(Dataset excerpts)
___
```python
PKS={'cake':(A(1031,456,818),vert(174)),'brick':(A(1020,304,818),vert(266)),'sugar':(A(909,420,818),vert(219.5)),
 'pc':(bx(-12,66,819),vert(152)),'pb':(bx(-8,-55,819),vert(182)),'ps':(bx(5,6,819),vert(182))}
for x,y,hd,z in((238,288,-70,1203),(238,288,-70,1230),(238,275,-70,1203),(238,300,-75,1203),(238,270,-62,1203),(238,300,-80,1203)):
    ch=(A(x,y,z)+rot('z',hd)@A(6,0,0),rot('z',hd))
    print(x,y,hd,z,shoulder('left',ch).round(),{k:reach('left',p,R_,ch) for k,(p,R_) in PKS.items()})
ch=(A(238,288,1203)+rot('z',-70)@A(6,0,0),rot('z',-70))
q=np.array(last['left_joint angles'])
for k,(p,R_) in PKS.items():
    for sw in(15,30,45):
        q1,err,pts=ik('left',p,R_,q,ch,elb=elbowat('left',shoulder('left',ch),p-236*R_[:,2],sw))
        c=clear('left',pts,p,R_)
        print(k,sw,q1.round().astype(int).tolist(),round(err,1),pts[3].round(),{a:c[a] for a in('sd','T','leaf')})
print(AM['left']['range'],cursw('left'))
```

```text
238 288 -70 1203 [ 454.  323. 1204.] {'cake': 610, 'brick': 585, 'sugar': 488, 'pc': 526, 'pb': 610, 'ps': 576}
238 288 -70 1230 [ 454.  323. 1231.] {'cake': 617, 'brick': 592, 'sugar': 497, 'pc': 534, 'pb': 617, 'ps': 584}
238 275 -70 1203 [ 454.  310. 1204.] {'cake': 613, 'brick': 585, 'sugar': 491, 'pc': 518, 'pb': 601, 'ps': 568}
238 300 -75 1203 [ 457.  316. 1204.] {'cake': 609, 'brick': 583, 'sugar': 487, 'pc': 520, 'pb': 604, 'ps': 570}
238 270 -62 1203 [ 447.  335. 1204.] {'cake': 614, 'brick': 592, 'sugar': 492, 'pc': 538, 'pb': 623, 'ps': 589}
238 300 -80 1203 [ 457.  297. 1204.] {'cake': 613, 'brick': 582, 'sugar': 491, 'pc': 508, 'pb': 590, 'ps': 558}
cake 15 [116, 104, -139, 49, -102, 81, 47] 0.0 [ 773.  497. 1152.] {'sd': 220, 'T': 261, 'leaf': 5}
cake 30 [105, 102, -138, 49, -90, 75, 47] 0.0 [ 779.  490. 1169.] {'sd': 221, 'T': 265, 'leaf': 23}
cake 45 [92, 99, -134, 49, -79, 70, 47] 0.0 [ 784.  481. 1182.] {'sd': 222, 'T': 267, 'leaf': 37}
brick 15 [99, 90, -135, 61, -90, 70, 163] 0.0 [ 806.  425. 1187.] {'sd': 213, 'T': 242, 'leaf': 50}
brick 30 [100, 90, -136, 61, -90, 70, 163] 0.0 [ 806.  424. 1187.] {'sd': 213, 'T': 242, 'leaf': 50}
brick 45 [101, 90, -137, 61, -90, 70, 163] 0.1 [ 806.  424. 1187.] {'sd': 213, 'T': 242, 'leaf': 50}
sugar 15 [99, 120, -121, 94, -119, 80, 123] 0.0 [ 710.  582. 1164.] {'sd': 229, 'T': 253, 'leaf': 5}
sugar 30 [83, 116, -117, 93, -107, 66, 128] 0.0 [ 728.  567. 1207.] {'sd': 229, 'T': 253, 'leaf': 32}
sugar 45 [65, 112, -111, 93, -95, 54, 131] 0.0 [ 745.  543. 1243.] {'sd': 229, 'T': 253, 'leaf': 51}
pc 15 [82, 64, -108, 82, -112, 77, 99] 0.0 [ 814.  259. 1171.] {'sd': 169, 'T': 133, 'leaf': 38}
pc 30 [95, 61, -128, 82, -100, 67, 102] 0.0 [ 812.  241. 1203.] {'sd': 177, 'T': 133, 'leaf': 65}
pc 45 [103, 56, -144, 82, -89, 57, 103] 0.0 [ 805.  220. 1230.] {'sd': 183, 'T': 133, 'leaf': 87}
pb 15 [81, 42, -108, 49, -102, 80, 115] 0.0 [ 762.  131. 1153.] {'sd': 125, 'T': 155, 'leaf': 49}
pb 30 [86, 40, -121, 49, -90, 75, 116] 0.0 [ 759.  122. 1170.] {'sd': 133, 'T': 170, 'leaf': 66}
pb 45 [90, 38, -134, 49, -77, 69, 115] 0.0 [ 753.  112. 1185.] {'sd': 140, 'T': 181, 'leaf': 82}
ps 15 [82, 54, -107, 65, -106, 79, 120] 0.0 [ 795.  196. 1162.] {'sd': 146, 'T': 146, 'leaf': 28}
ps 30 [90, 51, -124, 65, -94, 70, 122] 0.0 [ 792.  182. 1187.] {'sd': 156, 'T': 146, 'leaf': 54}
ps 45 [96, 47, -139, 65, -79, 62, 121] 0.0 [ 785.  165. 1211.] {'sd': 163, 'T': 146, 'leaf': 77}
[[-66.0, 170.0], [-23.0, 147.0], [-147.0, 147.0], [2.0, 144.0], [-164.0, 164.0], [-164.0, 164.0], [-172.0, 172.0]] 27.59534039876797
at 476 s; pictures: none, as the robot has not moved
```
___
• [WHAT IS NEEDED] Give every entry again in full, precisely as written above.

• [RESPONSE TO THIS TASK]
```python
PKS={'cake':(A(1031,456,818),vert(174)),'brick':(A(1020,304,818),vert(266)),'sugar':(A(909,420,818),vert(219.5)),
 'pc':(bx(-12,66,819),vert(152)),'pb':(bx(-8,-55,819),vert(182)),'ps':(bx(5,6,819),vert(182))}
for x,y,hd,z in((238,288,-70,1203),(238,288,-70,1230),(238,275,-70,1203),(238,300,-75,1203),(238,270,-62,1203),(238,300,-80,1203)):
    ch=(A(x,y,z)+rot('z',hd)@A(6,0,0),rot('z',hd))
    print(x,y,hd,z,shoulder('left',ch).round(),{k:reach('left',p,R_,ch) for k,(p,R_) in PKS.items()})
ch=(A(238,288,1203)+rot('z',-70)@A(6,0,0),rot('z',-70))
q=np.array(last['left_joint angles'])
for k,(p,R_) in PKS.items():
    for sw in(15,30,45):
        q1,err,pts=ik('left',p,R_,q,ch,elb=elbowat('left',shoulder('left',ch),p-236*R_[:,2],sw))
        c=clear('left',pts,p,R_)
        print(k,sw,q1.round().astype(int).tolist(),round(err,1),pts[3].round(),{a:c[a] for a in('sd','T','leaf')})
print(AM['left']['range'],cursw('left'))
```

```text
238 288 -70 1203 [ 454.  323. 1204.] {'cake': 610, 'brick': 585, 'sugar': 488, 'pc': 526, 'pb': 610, 'ps': 576}
238 288 -70 1230 [ 454.  323. 1231.] {'cake': 617, 'brick': 592, 'sugar': 497, 'pc': 534, 'pb': 617, 'ps': 584}
238 275 -70 1203 [ 454.  310. 1204.] {'cake': 613, 'brick': 585, 'sugar': 491, 'pc': 518, 'pb': 601, 'ps': 568}
238 300 -75 1203 [ 457.  316. 1204.] {'cake': 609, 'brick': 583, 'sugar': 487, 'pc': 520, 'pb': 604, 'ps': 570}
238 270 -62 1203 [ 447.  335. 1204.] {'cake': 614, 'brick': 592, 'sugar': 492, 'pc': 538, 'pb': 623, 'ps': 589}
238 300 -80 1203 [ 457.  297. 1204.] {'cake': 613, 'brick': 582, 'sugar': 491, 'pc': 508, 'pb': 590, 'ps': 558}
cake 15 [116, 104, -139, 49, -102, 81, 47] 0.0 [ 773.  497. 1152.] {'sd': 220, 'T': 261, 'leaf': 5}
cake 30 [105, 102, -138, 49, -90, 75, 47] 0.0 [ 779.  490. 1169.] {'sd': 221, 'T': 265, 'leaf': 23}
cake 45 [92, 99, -134, 49, -79, 70, 47] 0.0 [ 784.  481. 1182.] {'sd': 222, 'T': 267, 'leaf': 37}
brick 15 [99, 90, -135, 61, -90, 70, 163] 0.0 [ 806.  425. 1187.] {'sd': 213, 'T': 242, 'leaf': 50}
brick 30 [100, 90, -136, 61, -90, 70, 163] 0.0 [ 806.  424. 1187.] {'sd': 213, 'T': 242, 'leaf': 50}
brick 45 [101, 90, -137, 61, -90, 70, 163] 0.1 [ 806.  424. 1187.] {'sd': 213, 'T': 242, 'leaf': 50}
sugar 15 [99, 120, -121, 94, -119, 80, 123] 0.0 [ 710.  582. 1164.] {'sd': 229, 'T': 253, 'leaf': 5}
sugar 30 [83, 116, -117, 93, -107, 66, 128] 0.0 [ 728.  567. 1207.] {'sd': 229, 'T': 253, 'leaf': 32}
sugar 45 [65, 112, -111, 93, -95, 54, 131] 0.0 [ 745.  543. 1243.] {'sd': 229, 'T': 253, 'leaf': 51}
pc 15 [82, 64, -108, 82, -112, 77, 99] 0.0 [ 814.  259. 1171.] {'sd': 169, 'T': 133, 'leaf': 38}
pc 30 [95, 61, -128, 82, -100, 67, 102] 0.0 [ 812.  241. 1203.] {'sd': 177, 'T': 133, 'leaf': 65}
pc 45 [103, 56, -144, 82, -89, 57, 103] 0.0 [ 805.  220. 1230.] {'sd': 183, 'T': 133, 'leaf': 87}
pb 15 [81, 42, -108, 49, -102, 80, 115] 0.0 [ 762.  131. 1153.] {'sd': 125, 'T': 155, 'leaf': 49}
pb 30 [86, 40, -121, 49, -90, 75, 116] 0.0 [ 759.  122. 1170.] {'sd': 133, 'T': 170, 'leaf': 66}
pb 45 [90, 38, -134, 49, -77, 69, 115] 0.0 [ 753.  112. 1185.] {'sd': 140, 'T': 181, 'leaf': 82}
ps 15 [82, 54, -107, 65, -106, 79, 120] 0.0 [ 795.  196. 1162.] {'sd': 146, 'T': 146, 'leaf': 28}
ps 30 [90, 51, -124, 65, -94, 70, 122] 0.0 [ 792.  182. 1187.] {'sd': 156, 'T': 146, 'leaf': 54}
ps 45 [96, 47, -139, 65, -79, 62, 121] 0.0 [ 785.  165. 1211.] {'sd': 163, 'T': 146, 'leaf': 77}
[[-66.0, 170.0], [-23.0, 147.0], [-147.0, 147.0], [2.0, 144.0], [-164.0, 164.0], [-164.0, 164.0], [-172.0, 172.0]] 27.59534039876797
at 476 s; pictures: none, as the robot has not moved
```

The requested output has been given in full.